Archive for October, 2006

Imaging

Monday, October 9th, 2006

Our AI has come so far that it doesn’t make sense to do any more work on it before the enemy men can be recognized. Before this can happen however, the camera should calibrate itself automatically. We’ve chosen to do this by attaching little white stickers to the red corners of the table. These are easy to recognize and with a little bit of math, the program will calculate the position of the corners of the actual playing field.

These stickers are only used once on startup – there’s no reason to do this every frame. Especially not since the opponent and spectators might stand in the way of the camera when playing. You can see one of the stickers here:

sticker.png

The next step is to find out where the actual rods are at. This serves two purposes:

  • We know at which pixels not to look for the ball. This is important since the rods can easily be very light and be mistaken for the ball.
  • We know where to look for the human players.

After this we might want to look into also recognizing the angle of the human players. Also some hardware work needs to be done, and advanced features of the AI can be implemented.

The AI

Tuesday, October 3rd, 2006

Work on the actual AI has begun now. But first we had to make a big decision on which approach to use. There are two main options:

  1. A purely reactionary AI, with all strategies hardcoded.
  2. A more advanced AI that can learn from its mistakes, invent new things on the fly etc.

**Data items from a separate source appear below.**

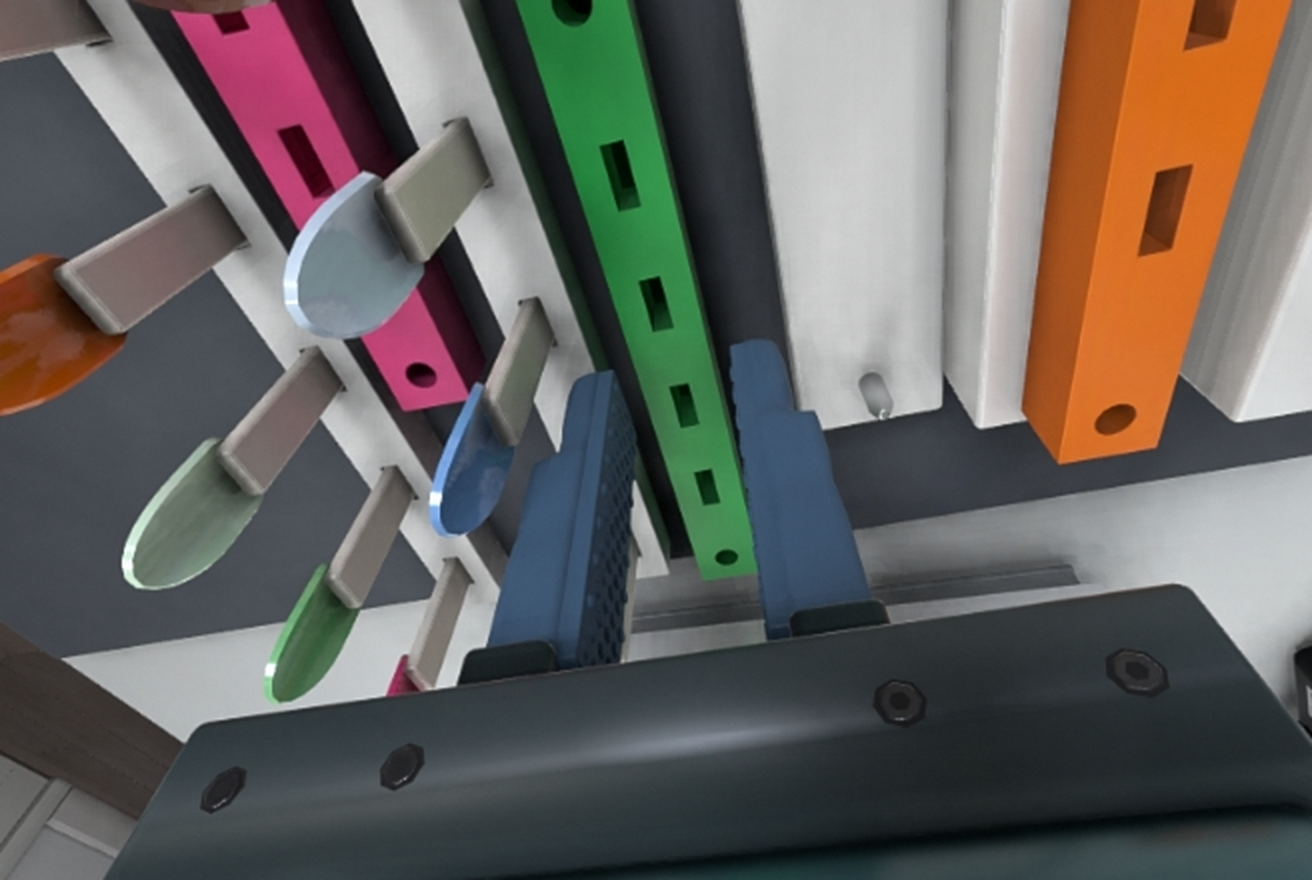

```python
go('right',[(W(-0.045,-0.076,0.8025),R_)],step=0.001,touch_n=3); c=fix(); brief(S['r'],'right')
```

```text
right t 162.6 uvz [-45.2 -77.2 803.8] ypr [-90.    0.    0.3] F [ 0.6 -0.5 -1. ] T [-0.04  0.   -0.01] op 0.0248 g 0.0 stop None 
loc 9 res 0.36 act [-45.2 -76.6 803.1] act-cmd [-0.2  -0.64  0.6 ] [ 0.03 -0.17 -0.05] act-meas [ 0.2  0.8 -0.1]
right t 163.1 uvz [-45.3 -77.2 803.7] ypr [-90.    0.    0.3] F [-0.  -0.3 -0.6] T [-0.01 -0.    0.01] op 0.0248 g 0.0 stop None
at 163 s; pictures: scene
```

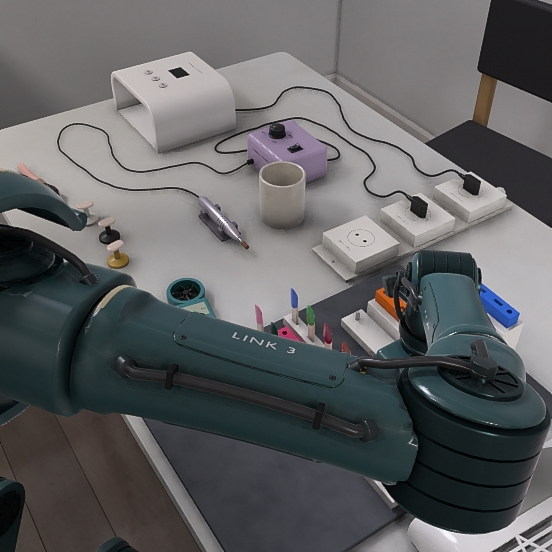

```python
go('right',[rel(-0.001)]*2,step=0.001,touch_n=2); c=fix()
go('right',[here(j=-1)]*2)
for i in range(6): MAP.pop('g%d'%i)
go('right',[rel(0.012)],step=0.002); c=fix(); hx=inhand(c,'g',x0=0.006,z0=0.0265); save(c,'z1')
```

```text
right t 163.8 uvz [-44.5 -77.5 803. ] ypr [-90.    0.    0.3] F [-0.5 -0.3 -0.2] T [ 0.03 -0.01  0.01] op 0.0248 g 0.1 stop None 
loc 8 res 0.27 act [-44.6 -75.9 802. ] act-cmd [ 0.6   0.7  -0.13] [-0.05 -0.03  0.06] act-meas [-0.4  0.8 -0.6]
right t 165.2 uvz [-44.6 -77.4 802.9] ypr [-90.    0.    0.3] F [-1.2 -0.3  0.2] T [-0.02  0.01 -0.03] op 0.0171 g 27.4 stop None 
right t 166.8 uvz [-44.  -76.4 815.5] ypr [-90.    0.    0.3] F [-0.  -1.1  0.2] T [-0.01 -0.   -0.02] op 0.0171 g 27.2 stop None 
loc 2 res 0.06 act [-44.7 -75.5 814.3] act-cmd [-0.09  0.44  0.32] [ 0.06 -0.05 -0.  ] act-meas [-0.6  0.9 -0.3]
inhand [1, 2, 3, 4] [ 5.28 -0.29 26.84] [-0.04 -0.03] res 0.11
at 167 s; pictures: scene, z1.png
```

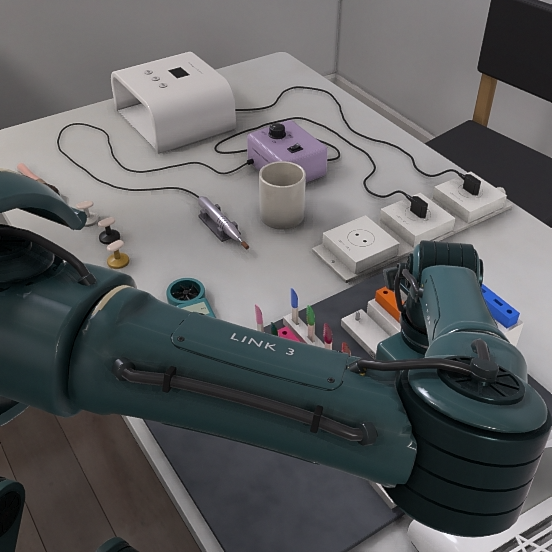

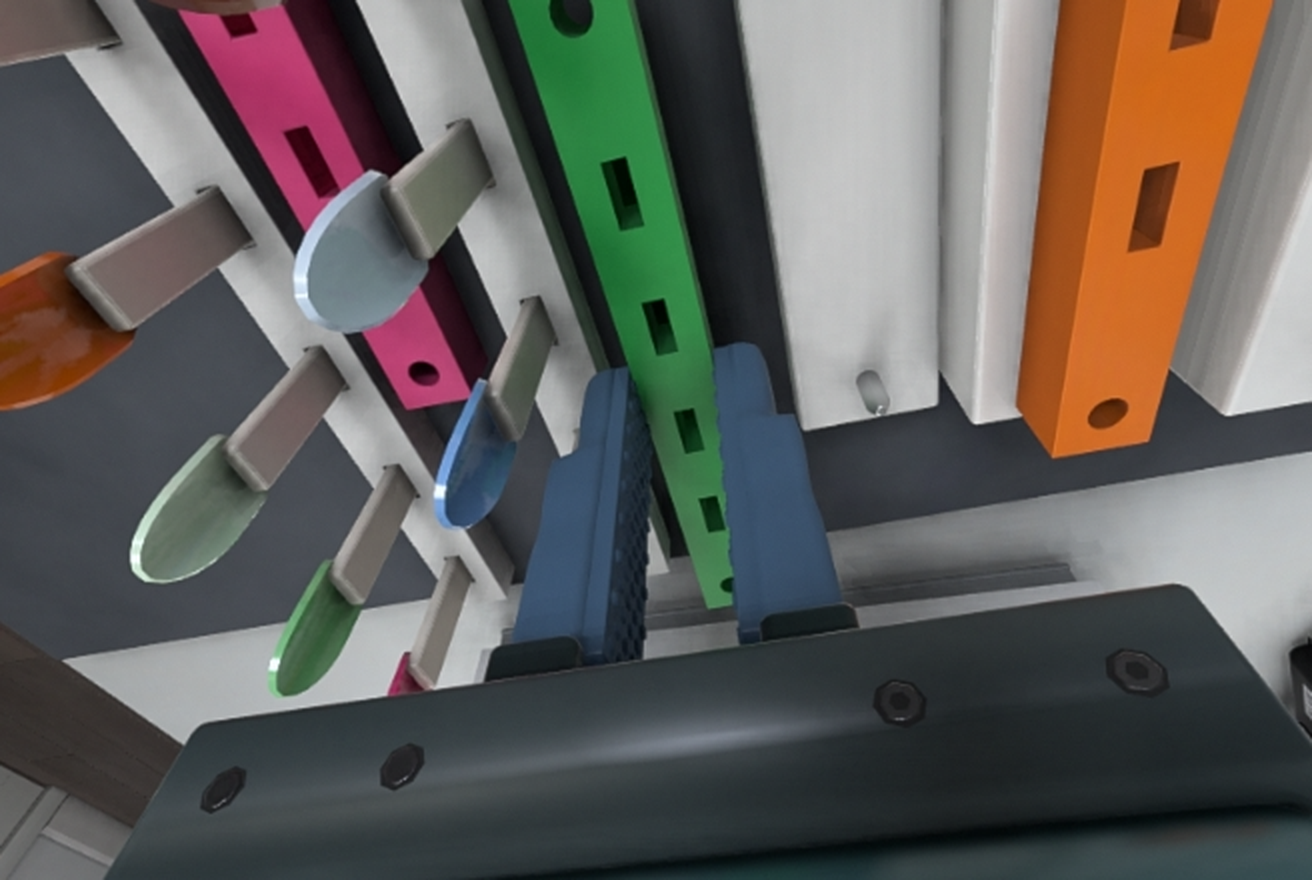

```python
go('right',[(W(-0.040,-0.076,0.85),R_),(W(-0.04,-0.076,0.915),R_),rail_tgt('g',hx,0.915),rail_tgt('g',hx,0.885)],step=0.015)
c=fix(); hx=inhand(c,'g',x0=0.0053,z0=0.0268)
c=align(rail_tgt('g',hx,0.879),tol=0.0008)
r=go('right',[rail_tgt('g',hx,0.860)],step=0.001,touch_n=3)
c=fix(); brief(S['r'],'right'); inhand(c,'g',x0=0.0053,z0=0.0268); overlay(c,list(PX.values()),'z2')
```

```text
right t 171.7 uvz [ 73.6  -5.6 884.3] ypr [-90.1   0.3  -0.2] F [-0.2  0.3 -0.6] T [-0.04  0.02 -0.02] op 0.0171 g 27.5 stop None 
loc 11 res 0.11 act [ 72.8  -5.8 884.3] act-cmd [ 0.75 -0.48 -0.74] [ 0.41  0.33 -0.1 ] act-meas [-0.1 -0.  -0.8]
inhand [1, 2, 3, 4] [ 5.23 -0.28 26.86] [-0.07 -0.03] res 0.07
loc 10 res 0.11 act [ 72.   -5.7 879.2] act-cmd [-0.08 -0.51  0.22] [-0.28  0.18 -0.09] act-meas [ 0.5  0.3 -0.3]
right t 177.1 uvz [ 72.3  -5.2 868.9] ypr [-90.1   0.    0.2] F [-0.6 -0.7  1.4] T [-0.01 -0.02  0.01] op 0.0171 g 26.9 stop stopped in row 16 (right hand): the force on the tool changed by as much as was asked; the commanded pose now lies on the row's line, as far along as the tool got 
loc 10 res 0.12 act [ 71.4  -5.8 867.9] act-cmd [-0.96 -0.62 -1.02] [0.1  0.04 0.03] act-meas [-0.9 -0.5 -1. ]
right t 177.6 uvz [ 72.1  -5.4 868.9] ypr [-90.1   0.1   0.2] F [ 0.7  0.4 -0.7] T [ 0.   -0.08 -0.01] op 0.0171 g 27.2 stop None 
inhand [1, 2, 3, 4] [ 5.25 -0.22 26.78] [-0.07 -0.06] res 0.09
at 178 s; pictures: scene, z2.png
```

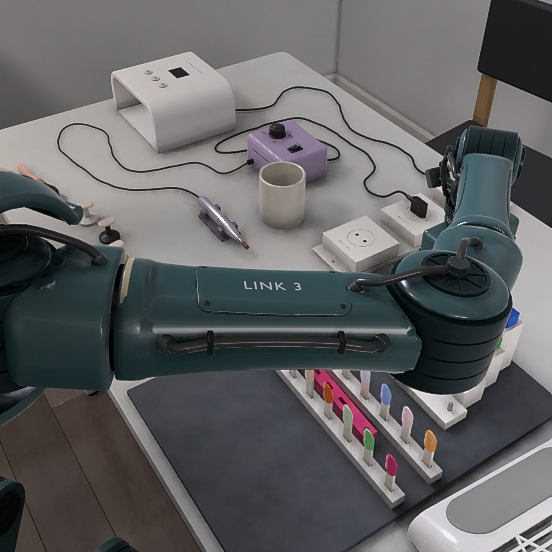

Each option has its pros and cons:

  1. A reactional AI is easy to create – just put your own strategies into code. It basically looks like hundreds of if-statements about the position and velocity of the ball and the players. If something doesn’t work, you can pinpoint the exact line where it fails and correct it. On the other hand, if the opponent figures out a way to outsmart the AI, it will have no chance of winning since it doesn’t learn from its mistakes.
  2. This is very difficult to create. You have to come up with a system that can learn from it’s own mistakes and it has to be general enough to cover all situations in the game. It’s not at all obvious how to do this. A neural network could be an idea but the downfall of this, we think, is that an error in the code or simply a wrong approach to the whole thing would be difficult to find and correct. If we could get it to work however, it would have the potential to be much better than the reactional AI.

We decided to use option 1. Our reason is that option 2 is too risky. We could easily end up not having a working AI at all when our project is due. With option 1 we are sure that the AI can play, at least to some degree.

Also, by recording the number of successes and failures of different strategies – both the strategies that the AI and its opponent uses, a reactional AI can learn at least a little bit. Not much but perhaps enough to seem like an intelligence and not just a bunch of if-statements.